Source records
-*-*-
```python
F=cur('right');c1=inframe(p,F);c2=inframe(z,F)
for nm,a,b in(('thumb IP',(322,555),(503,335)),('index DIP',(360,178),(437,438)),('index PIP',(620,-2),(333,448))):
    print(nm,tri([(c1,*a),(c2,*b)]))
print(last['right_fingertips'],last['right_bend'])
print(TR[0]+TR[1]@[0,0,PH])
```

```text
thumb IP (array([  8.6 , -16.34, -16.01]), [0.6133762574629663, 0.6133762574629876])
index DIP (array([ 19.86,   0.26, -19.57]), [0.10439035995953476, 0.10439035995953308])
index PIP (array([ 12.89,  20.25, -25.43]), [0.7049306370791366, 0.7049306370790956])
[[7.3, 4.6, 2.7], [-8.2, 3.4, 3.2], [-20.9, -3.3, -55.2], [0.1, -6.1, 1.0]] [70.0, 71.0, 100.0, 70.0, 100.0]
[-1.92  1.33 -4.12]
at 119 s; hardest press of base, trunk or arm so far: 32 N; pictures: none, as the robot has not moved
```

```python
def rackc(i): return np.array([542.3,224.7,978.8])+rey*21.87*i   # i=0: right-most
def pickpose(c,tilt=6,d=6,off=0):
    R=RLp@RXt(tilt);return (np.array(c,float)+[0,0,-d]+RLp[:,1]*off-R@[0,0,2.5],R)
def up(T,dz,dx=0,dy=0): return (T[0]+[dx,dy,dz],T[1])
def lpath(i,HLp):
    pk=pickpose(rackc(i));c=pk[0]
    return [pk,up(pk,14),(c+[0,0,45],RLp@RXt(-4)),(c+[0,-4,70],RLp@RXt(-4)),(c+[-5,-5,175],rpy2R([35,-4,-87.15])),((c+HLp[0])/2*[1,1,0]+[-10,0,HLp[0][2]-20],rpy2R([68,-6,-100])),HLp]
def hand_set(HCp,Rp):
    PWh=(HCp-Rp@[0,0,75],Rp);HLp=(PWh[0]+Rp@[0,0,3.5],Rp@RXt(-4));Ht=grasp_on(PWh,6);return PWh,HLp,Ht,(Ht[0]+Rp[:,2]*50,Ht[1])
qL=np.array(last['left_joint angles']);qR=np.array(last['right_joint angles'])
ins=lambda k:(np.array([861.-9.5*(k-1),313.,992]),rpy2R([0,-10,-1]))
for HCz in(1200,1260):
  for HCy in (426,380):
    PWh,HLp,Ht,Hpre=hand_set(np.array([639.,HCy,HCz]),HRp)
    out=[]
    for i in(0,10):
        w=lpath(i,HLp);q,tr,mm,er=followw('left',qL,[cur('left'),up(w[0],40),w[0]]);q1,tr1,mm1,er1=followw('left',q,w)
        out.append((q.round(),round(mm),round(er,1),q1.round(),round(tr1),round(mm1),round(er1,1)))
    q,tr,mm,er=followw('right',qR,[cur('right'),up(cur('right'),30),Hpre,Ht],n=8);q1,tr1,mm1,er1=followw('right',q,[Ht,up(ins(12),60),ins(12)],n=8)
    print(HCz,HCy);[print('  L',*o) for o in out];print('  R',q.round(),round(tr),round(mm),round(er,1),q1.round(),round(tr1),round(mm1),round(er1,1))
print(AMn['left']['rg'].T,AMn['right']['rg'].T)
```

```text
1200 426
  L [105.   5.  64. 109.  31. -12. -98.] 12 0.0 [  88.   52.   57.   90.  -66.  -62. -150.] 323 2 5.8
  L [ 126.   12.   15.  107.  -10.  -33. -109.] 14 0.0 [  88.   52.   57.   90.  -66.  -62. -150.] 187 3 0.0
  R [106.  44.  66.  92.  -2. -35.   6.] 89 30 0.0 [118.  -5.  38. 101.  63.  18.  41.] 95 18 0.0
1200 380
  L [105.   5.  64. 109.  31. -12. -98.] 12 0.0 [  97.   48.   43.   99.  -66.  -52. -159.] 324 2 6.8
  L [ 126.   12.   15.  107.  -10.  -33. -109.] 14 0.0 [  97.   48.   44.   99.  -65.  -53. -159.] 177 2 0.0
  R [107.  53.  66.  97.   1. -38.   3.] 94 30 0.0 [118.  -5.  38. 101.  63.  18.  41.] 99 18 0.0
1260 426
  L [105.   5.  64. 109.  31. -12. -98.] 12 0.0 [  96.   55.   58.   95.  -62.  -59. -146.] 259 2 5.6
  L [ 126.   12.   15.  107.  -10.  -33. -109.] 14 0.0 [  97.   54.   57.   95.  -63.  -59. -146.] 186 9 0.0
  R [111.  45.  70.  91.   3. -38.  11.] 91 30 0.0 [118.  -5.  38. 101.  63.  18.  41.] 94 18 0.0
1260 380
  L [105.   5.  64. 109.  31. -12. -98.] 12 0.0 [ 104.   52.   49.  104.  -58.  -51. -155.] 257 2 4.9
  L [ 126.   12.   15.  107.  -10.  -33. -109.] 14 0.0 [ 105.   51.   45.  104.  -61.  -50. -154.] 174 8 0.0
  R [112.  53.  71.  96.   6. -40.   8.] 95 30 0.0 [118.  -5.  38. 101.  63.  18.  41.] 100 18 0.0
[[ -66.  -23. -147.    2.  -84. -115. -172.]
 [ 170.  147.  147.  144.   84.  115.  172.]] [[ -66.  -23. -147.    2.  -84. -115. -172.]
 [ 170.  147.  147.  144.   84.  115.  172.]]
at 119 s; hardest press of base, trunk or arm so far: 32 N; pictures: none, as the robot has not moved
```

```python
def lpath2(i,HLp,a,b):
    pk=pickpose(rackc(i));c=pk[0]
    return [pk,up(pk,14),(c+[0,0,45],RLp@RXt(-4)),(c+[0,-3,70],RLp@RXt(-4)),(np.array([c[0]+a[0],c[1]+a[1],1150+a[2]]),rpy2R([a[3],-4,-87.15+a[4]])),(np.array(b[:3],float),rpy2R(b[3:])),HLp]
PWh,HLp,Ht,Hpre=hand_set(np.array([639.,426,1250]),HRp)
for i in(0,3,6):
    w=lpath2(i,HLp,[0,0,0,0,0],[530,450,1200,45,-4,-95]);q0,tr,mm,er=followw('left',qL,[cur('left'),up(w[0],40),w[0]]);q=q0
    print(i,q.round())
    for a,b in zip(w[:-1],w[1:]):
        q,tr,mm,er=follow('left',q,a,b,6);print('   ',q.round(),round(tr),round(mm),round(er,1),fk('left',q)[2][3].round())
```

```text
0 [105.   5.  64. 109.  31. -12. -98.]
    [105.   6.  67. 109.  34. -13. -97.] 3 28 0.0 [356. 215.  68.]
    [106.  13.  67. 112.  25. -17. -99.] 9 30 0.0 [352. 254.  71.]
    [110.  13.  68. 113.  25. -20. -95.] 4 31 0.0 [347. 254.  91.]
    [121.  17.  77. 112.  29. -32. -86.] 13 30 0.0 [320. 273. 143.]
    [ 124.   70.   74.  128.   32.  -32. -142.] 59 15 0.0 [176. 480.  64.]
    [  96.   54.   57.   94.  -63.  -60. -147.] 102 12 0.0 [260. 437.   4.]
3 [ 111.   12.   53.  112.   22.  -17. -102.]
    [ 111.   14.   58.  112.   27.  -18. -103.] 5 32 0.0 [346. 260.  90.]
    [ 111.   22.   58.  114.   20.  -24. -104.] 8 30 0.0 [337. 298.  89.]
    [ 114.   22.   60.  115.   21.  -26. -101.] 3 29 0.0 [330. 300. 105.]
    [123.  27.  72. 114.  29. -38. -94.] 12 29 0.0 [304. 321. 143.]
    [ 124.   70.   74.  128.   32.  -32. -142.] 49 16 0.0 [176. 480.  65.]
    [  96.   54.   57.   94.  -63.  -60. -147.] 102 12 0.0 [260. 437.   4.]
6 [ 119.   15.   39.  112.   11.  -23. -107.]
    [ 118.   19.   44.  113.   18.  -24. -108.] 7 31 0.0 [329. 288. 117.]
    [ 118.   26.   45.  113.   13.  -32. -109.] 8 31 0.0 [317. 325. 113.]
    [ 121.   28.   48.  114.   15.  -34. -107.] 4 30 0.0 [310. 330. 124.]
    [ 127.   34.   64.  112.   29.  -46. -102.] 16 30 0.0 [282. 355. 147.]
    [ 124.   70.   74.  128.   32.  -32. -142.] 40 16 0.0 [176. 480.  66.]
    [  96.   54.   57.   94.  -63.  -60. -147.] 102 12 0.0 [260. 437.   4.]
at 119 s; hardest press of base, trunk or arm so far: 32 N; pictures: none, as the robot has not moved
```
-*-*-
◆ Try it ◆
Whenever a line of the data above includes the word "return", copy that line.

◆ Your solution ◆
def rackc(i): return np.array([542.3,224.7,978.8])+rey*21.87*i   # i=0: right-most
    R=RLp@RXt(tilt);return (np.array(c,float)+[0,0,-d]+RLp[:,1]*off-R@[0,0,2.5],R)
def up(T,dz,dx=0,dy=0): return (T[0]+[dx,dy,dz],T[1])
    return [pk,up(pk,14),(c+[0,0,45],RLp@RXt(-4)),(c+[0,-4,70],RLp@RXt(-4)),(c+[-5,-5,175],rpy2R([35,-4,-87.15])),((c+HLp[0])/2*[1,1,0]+[-10,0,HLp[0][2]-20],rpy2R([68,-6,-100])),HLp]
    PWh=(HCp-Rp@[0,0,75],Rp);HLp=(PWh[0]+Rp@[0,0,3.5],Rp@RXt(-4));Ht=grasp_on(PWh,6);return PWh,HLp,Ht,(Ht[0]+Rp[:,2]*50,Ht[1])
    return [pk,up(pk,14),(c+[0,0,45],RLp@RXt(-4)),(c+[0,-3,70],RLp@RXt(-4)),(np.array([c[0]+a[0],c[1]+a[1],1150+a[2]]),rpy2R([a[3],-4,-87.15+a[4]])),(np.array(b[:3],float),rpy2R(b[3:])),HLp]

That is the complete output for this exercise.